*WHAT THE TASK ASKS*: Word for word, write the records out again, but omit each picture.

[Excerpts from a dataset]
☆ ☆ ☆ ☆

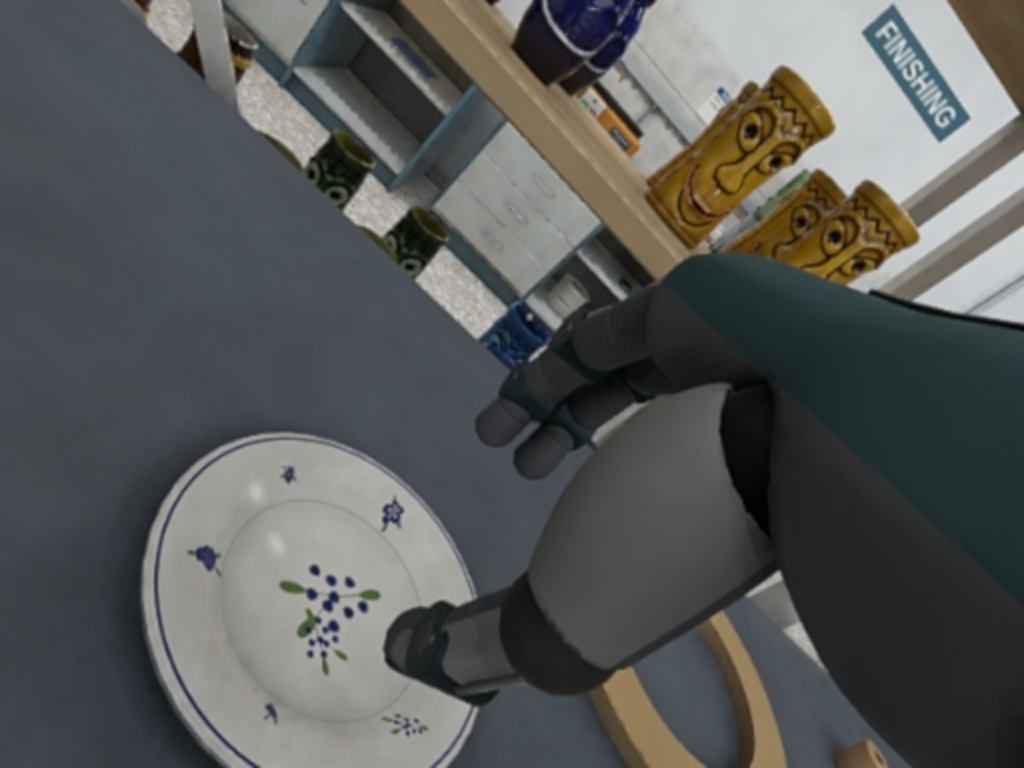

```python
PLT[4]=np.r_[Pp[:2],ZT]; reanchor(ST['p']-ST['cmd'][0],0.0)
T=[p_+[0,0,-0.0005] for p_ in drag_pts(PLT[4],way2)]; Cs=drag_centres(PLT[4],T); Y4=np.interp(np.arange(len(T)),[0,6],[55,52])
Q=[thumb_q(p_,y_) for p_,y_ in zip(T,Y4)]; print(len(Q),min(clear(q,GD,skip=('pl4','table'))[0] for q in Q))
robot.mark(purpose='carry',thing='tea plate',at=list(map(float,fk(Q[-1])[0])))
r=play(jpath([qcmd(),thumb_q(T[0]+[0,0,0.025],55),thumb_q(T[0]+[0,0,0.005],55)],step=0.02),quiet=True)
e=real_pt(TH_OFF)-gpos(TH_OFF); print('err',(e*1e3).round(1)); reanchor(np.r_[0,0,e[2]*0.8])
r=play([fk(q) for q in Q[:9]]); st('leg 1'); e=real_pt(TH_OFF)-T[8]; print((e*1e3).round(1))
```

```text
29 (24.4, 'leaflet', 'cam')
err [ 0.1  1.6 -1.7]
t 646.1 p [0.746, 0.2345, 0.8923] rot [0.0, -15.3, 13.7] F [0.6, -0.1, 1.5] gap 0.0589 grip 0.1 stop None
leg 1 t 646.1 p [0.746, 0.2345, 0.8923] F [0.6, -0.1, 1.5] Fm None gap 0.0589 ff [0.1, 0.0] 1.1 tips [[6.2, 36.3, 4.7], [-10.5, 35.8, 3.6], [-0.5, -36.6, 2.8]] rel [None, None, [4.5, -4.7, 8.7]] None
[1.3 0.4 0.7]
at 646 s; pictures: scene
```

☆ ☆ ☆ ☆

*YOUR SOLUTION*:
```python
PLT[4]=np.r_[Pp[:2],ZT]; reanchor(ST['p']-ST['cmd'][0],0.0)
T=[p_+[0,0,-0.0005] for p_ in drag_pts(PLT[4],way2)]; Cs=drag_centres(PLT[4],T); Y4=np.interp(np.arange(len(T)),[0,6],[55,52])
Q=[thumb_q(p_,y_) for p_,y_ in zip(T,Y4)]; print(len(Q),min(clear(q,GD,skip=('pl4','table'))[0] for q in Q))
robot.mark(purpose='carry',thing='tea plate',at=list(map(float,fk(Q[-1])[0])))
r=play(jpath([qcmd(),thumb_q(T[0]+[0,0,0.025],55),thumb_q(T[0]+[0,0,0.005],55)],step=0.02),quiet=True)
e=real_pt(TH_OFF)-gpos(TH_OFF); print('err',(e*1e3).round(1)); reanchor(np.r_[0,0,e[2]*0.8])
r=play([fk(q) for q in Q[:9]]); st('leg 1'); e=real_pt(TH_OFF)-T[8]; print((e*1e3).round(1))
```

```text
29 (24.4, 'leaflet', 'cam')
err [ 0.1  1.6 -1.7]
t 646.1 p [0.746, 0.2345, 0.8923] rot [0.0, -15.3, 13.7] F [0.6, -0.1, 1.5] gap 0.0589 grip 0.1 stop None
leg 1 t 646.1 p [0.746, 0.2345, 0.8923] F [0.6, -0.1, 1.5] Fm None gap 0.0589 ff [0.1, 0.0] 1.1 tips [[6.2, 36.3, 4.7], [-10.5, 35.8, 3.6], [-0.5, -36.6, 2.8]] rel [None, None, [4.5, -4.7, 8.7]] None
[1.3 0.4 0.7]
at 646 s; pictures: scene
```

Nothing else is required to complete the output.